Baltimore Council probes dispatch failure after custody death, system overhaul planned
A medic call vanished during a Southwest Baltimore custody crisis, leaving Dontae Melton Jr. waiting nearly 45 minutes as city leaders now plan a CAD overhaul.

A medic call vanished during a Southwest Baltimore custody crisis, and the failure is now forcing Baltimore to confront whether its 911 backbone can be trusted in a life-or-death moment. The dispatch breakdown, tied to the death of 31-year-old Dontae Melton Jr., has pushed City Hall toward a costly overhaul of the Computer-Aided Dispatch system that links police, fire and EMS.
At a Baltimore City Council hearing on April 30, officials said the current CAD system handles about 2.1 million calls a year but is outdated and unreliable. The city has secured nearly $12 million in state and federal funding to replace it, yet there is no timeline for issuing requests for proposals, leaving the full replacement years away.

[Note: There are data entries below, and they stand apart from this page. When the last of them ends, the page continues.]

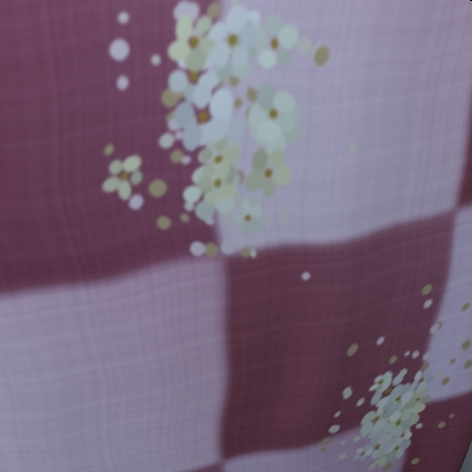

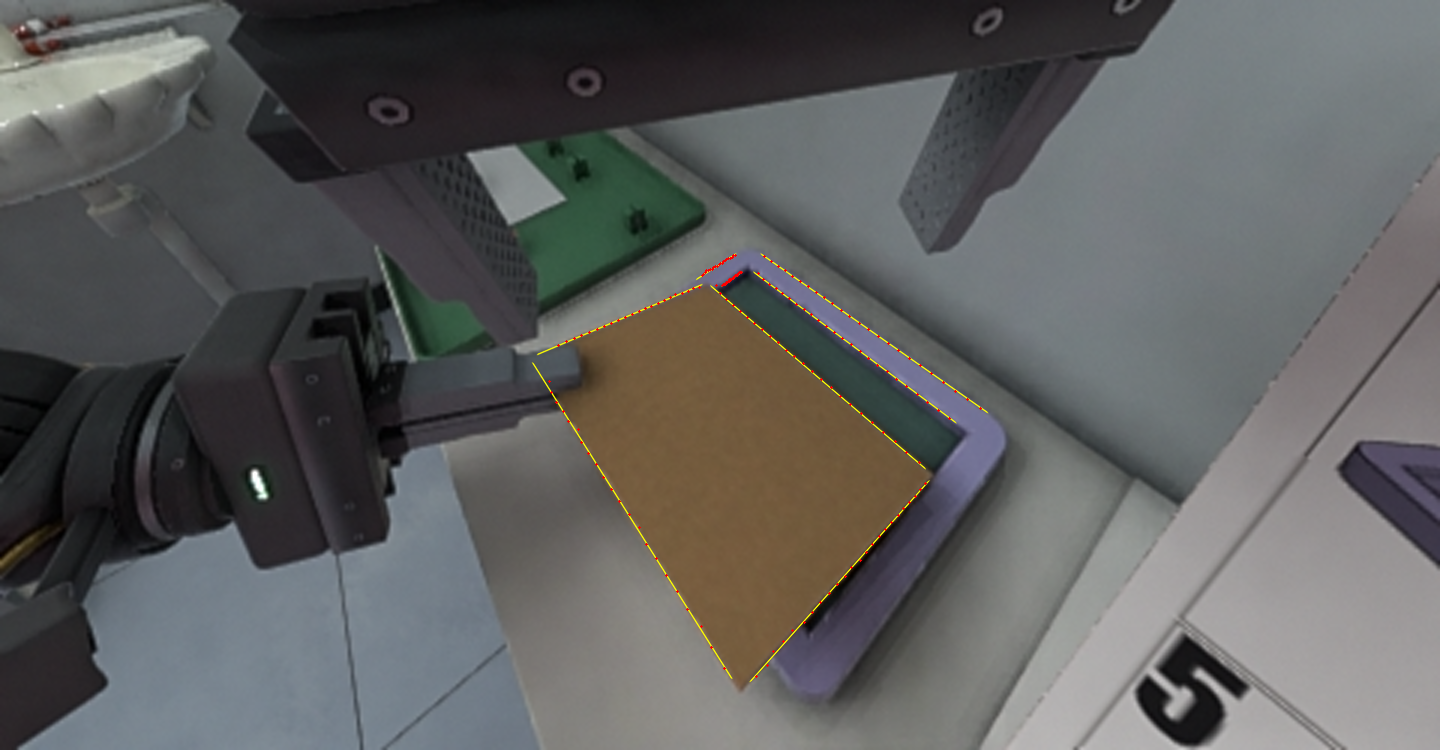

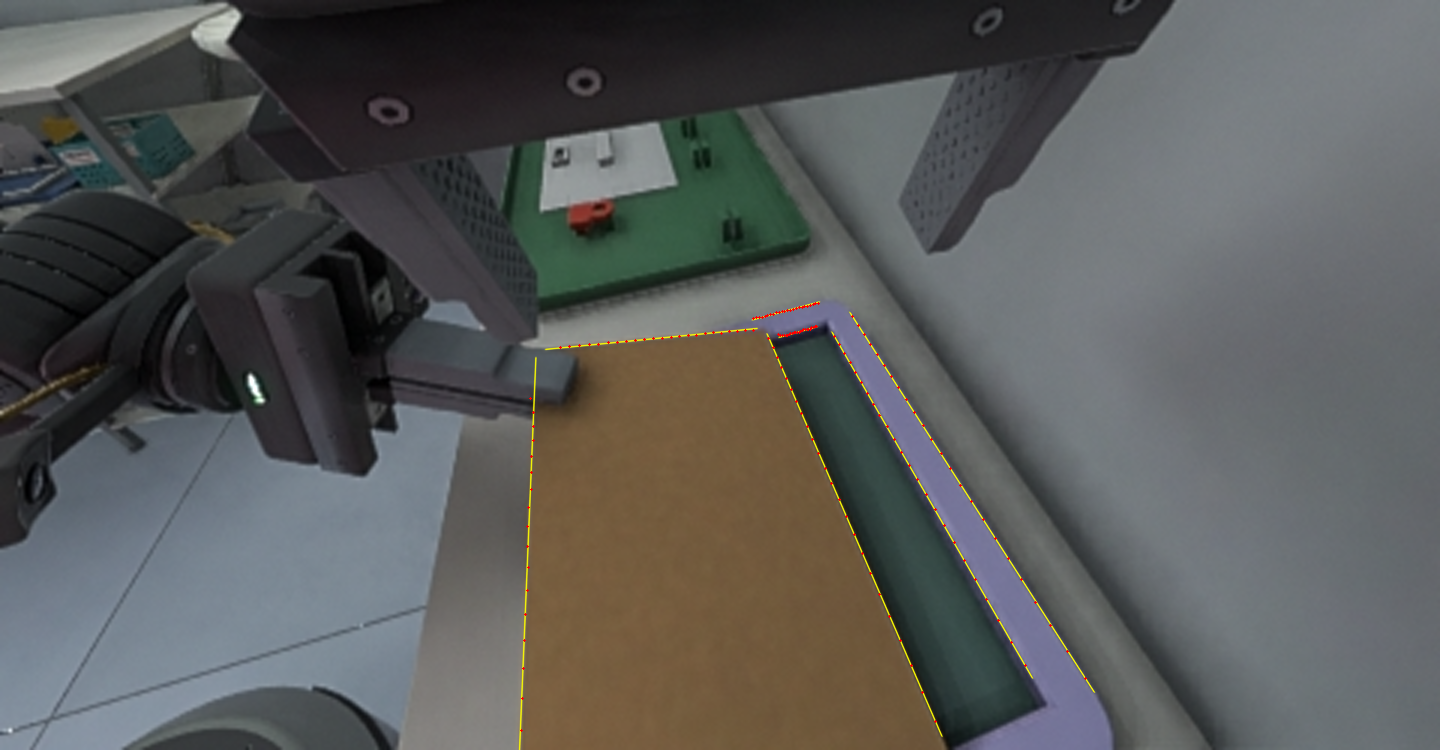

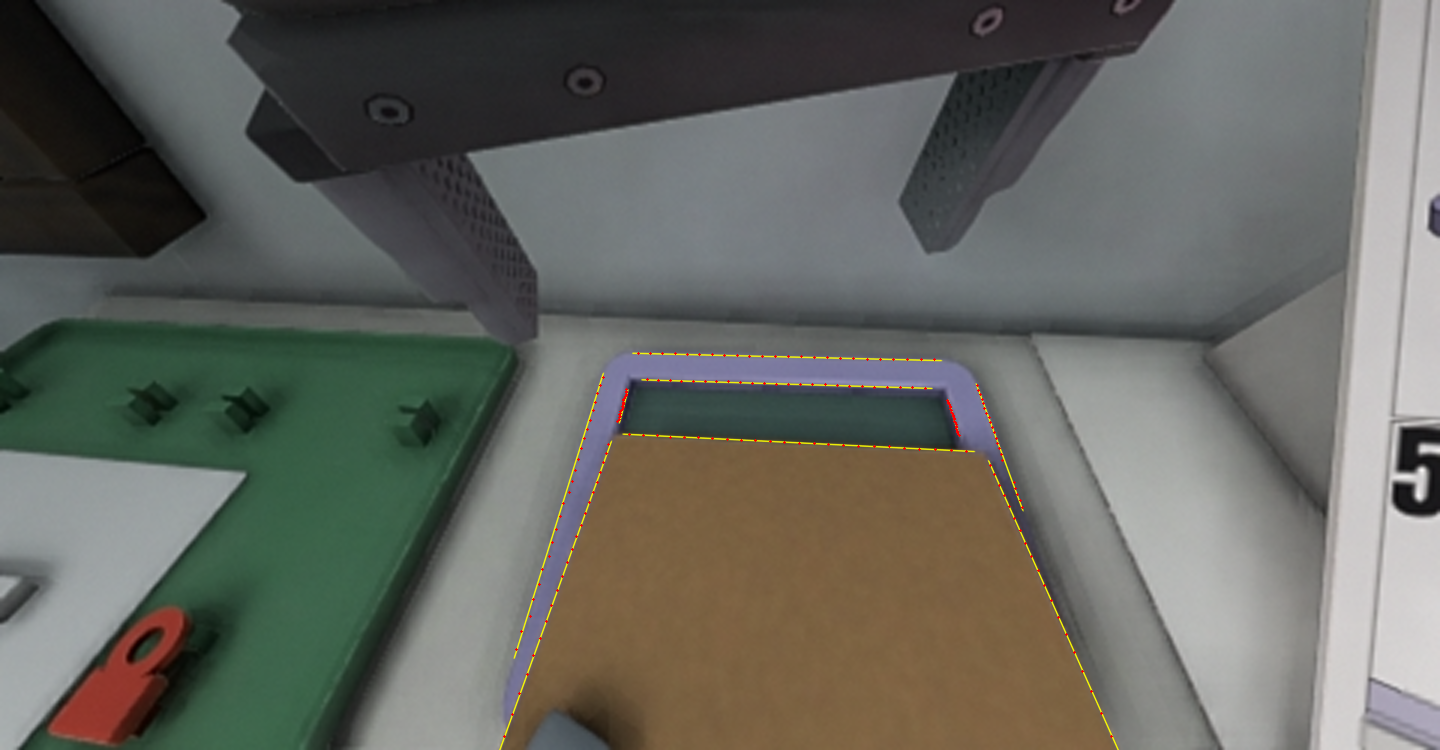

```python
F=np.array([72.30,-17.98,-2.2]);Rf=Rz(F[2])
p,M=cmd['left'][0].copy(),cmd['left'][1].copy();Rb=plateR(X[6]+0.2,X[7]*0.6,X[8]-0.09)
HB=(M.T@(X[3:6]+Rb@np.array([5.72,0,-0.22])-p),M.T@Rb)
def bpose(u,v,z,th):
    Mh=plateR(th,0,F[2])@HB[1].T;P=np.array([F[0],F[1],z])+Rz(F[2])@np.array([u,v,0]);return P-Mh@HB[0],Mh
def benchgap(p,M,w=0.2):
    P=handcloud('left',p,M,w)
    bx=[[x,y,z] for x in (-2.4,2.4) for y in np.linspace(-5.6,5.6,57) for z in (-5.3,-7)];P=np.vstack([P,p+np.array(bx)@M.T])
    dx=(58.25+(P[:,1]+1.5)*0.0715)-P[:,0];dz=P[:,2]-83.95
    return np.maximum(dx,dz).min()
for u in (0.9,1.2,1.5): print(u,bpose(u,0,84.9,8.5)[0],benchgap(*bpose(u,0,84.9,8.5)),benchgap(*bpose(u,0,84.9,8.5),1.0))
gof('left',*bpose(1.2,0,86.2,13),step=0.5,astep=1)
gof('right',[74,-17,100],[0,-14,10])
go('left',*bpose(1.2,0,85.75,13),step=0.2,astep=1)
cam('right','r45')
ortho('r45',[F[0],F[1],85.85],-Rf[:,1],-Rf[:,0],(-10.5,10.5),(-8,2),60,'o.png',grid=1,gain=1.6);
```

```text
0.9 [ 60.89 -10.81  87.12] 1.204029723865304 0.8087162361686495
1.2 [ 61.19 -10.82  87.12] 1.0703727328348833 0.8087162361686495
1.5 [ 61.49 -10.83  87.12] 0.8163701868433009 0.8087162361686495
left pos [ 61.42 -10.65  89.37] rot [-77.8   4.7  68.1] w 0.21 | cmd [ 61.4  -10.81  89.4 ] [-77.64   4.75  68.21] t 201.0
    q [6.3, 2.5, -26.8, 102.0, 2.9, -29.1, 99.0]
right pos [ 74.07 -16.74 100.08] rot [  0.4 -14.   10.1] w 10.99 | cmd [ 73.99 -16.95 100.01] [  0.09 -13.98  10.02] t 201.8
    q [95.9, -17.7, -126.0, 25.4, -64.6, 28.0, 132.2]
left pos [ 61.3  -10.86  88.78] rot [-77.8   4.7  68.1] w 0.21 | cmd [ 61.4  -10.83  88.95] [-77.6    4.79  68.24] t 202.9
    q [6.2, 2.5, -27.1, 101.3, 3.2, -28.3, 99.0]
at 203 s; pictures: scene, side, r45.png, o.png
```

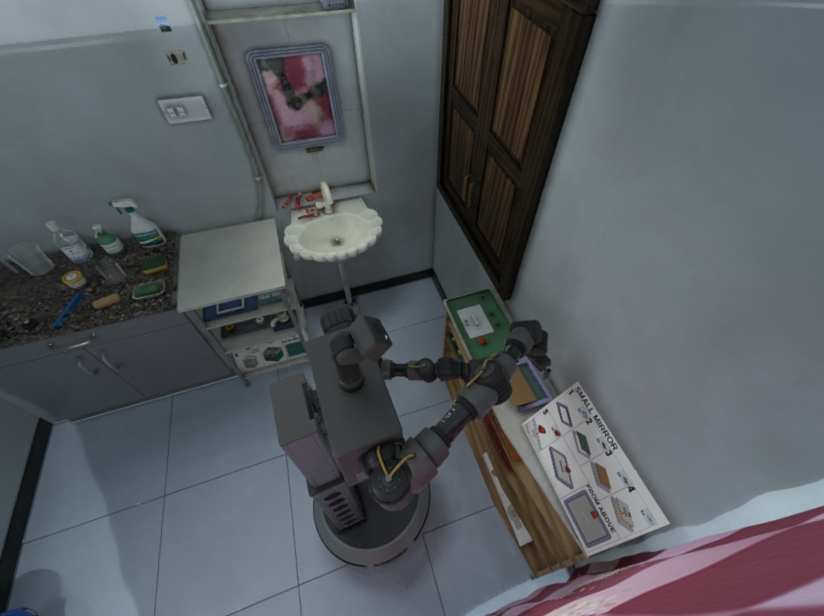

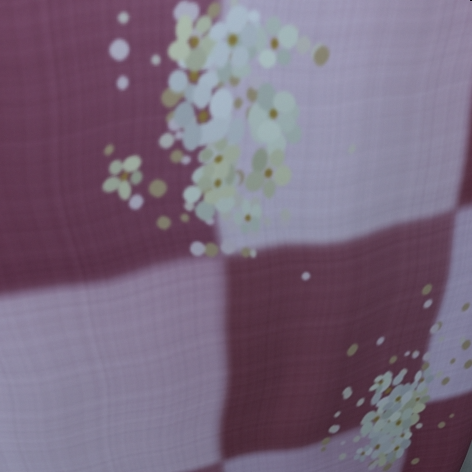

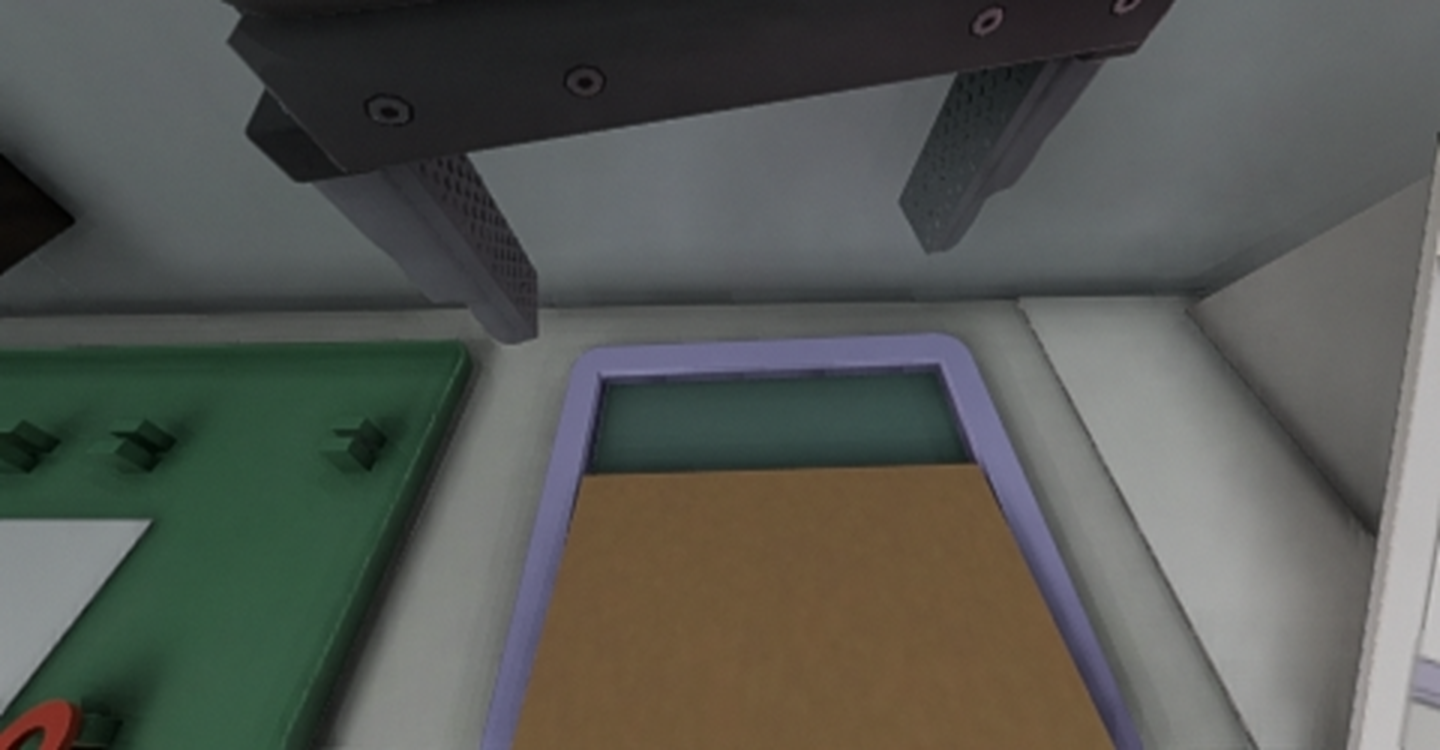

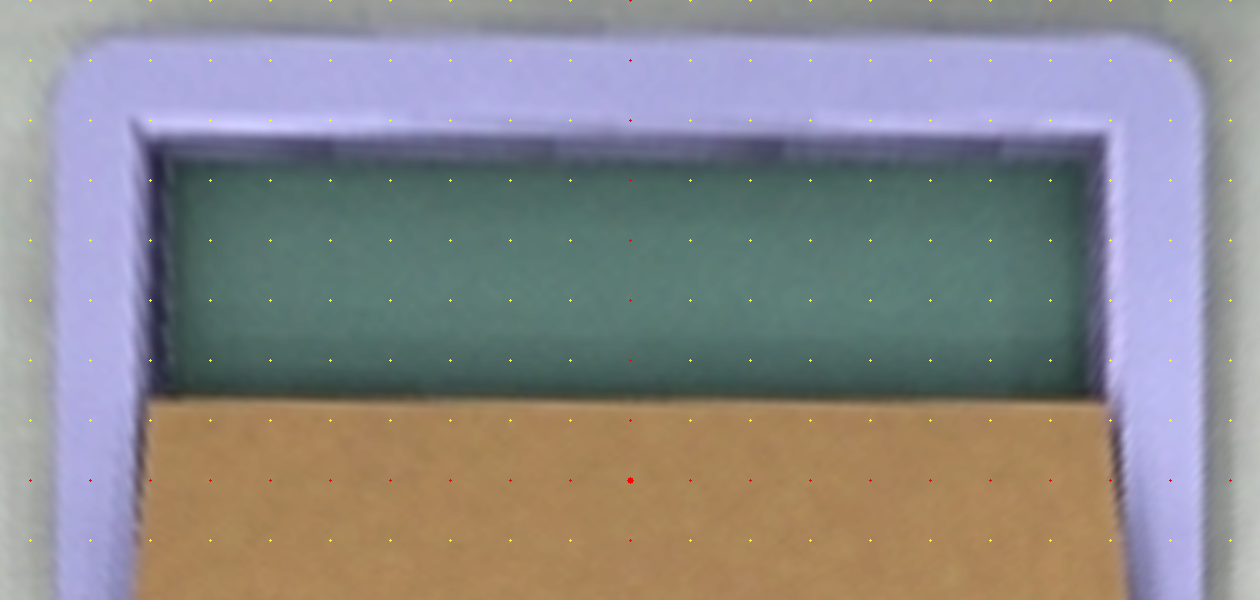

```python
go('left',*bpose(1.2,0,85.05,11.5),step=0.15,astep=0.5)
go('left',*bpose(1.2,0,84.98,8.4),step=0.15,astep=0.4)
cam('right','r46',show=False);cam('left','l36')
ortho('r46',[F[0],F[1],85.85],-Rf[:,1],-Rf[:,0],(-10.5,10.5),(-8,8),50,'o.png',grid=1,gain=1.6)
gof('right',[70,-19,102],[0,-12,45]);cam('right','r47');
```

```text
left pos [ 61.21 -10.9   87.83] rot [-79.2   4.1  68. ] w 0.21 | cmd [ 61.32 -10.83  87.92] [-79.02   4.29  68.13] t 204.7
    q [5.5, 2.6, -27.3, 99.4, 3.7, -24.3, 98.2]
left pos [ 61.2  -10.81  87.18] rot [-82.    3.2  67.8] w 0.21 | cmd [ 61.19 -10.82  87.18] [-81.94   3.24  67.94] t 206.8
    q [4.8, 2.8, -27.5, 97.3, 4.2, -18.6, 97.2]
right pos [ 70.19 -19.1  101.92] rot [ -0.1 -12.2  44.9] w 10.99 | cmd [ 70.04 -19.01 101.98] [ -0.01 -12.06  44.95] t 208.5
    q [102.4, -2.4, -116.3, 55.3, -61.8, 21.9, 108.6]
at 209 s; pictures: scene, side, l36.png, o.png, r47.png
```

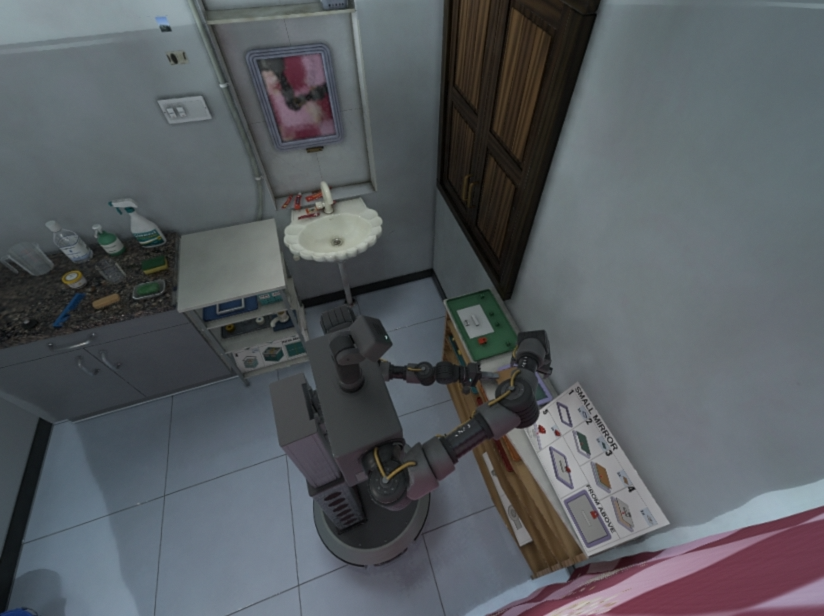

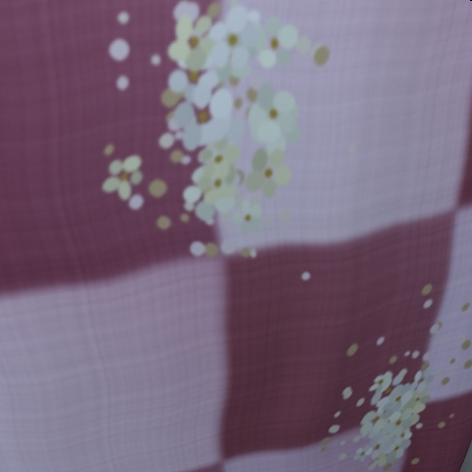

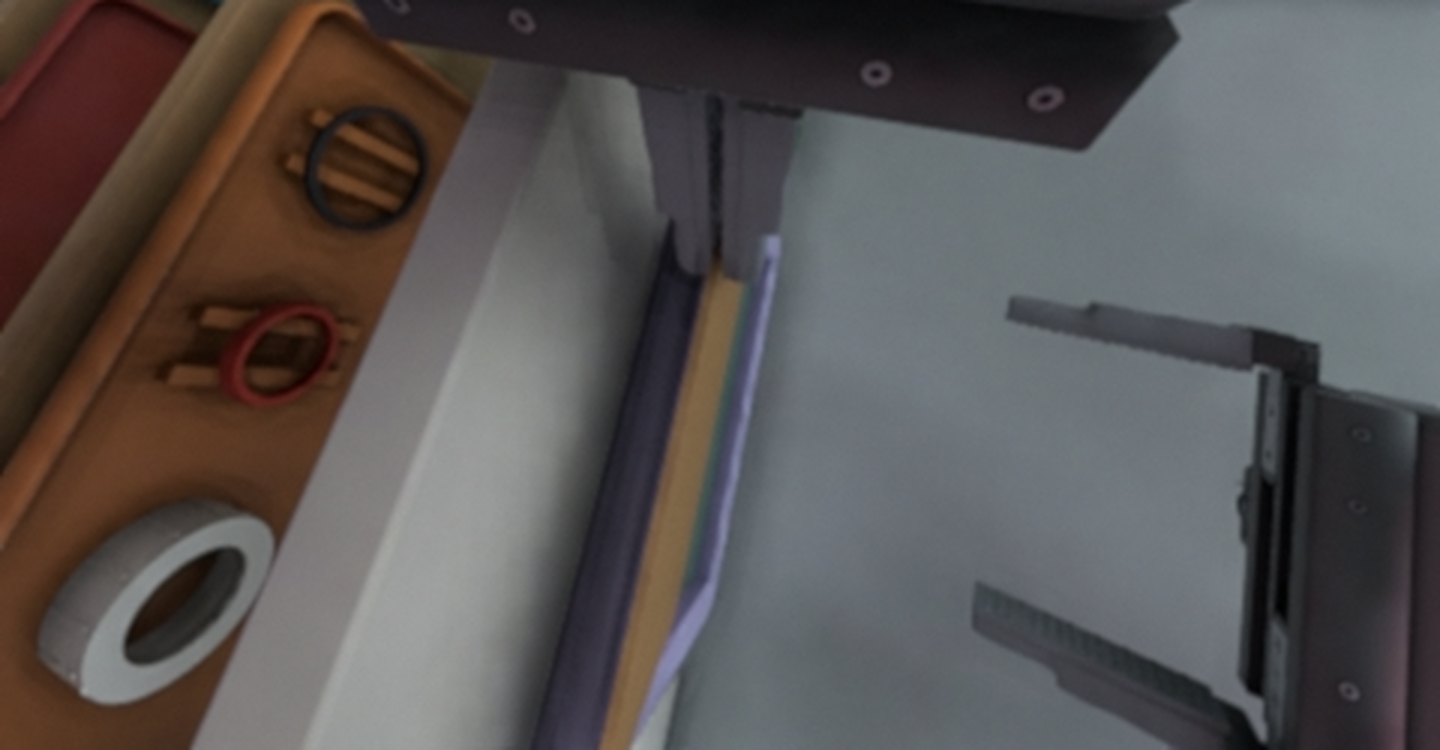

The system failure came into sharp focus during a June 24, 2025 police encounter near West Franklin Street and North Franklintown Road, when Melton experienced a mental health crisis. Officers restrained him and repeatedly asked for a medic, but dispatchers could not complete the request because the CAD system was down. Body-camera footage and dispatch audio later showed officers waiting nearly 45 minutes for an ambulance that never came, and fire officials never received the call.
Police ultimately drove Melton to Grace Medical Center, less than five minutes away, where he died a few hours later, around 3 a.m. on June 25, 2025. The Office of the Chief Medical Examiner ruled his death a homicide, deepening scrutiny of how a dispatch outage can ripple through the city’s emergency response network. Melton’s mother, Eleshiea Goode, told council members she was disappointed it took a death to force change and said she hoped no other family would have to endure the same pain.
Baltimore Police Commissioner Richard Worley said the CAD system had been going up and down that evening. When it fails completely, he said, officers revert to a manual card system, where calls are written down and carried to a dispatcher. That workaround now sounds less like a backup and more like a warning about how fragile the city’s emergency communications have become.

Mayor Brandon Scott said in August 2025 that the city was investigating technology failures in the CAD system connected to Melton’s death. By December, Council President Zeke Cohen said the system had failed at least six times in recent months, while Councilman Isaac “Yitzy” Schleifer said Baltimore was relying on an outdated platform with outages and glitches. Officials say the replacement system is intended to bring expanded 911 diversion, faster emergency response and stronger security and monitoring, but for Baltimore residents the urgent question remains simpler: whether help will actually get through when they call.